School exams in the UK, including GCSEs and A-Levels were cancelled this year because of the coronavirus pandemic, which meant students were forced to rely on their predicted grades. However, these predicted grades were lowered far below what was expected, and students are confused, angry and disappointed.
“My future has been set back completely,” says Abbi Fitzgerald, who received a distinction* in her engineering BTec, which is the highest grade achievable, but her A level results arrived with a D in art and maths and an E in physics, and now she cannot attend her desired engineering course at Durham university. Fitzgerald said that “I had my heart set on Durham and it’s now not an option for clearing because there’s no clearing for my course.”
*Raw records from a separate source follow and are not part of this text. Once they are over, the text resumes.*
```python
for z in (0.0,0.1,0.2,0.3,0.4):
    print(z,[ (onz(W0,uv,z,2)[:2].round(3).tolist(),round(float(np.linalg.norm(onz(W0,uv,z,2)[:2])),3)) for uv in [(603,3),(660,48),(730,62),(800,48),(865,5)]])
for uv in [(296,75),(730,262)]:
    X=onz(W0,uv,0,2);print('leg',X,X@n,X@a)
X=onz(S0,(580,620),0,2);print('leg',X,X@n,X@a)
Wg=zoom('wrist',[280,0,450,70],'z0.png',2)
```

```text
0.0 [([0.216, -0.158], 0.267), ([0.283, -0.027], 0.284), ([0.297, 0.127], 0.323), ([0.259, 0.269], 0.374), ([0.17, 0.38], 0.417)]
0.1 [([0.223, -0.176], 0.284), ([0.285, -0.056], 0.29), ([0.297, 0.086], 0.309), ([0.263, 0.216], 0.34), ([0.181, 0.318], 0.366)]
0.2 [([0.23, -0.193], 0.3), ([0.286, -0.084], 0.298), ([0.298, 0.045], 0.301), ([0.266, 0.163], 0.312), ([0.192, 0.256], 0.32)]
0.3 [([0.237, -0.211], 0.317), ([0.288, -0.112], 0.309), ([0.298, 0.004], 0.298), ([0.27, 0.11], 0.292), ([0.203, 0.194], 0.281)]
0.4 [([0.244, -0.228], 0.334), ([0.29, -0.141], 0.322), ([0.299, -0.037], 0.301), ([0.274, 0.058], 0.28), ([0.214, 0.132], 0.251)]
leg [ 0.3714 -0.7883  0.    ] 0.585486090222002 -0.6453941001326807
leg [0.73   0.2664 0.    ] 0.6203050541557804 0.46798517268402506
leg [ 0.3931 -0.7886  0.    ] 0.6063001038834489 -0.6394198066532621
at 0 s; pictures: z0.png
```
Teachers submitted the predicted grades to the exam boards and ranked their pupils based on who they thought would do best, which the exam boards then analysed alongside the data recorded for each pupil from previous years in order to adjust the marks accurately. Head teachers have spoken out on the unfairness of the results, and records show that private schools in England have seen the biggest rise in top A level grades, to which Labour leader Sir Keir Starmer said, “Something has obviously gone horribly wrong with this year’s exam results, nearly 40% of young people have had their grades marked down and that’s thousands of young people whose opportunities could have been dashed.”
Gavin Williamson, the Education Secretary for England has asked exam boards to encourage schools and students to appeal against their results if they fear disadvantaged students were being affected, saying that “There is sometimes a danger where you have an exceptionally high-performing child in a low-performing school to be in a situation where they don’t get the grades that they want to.”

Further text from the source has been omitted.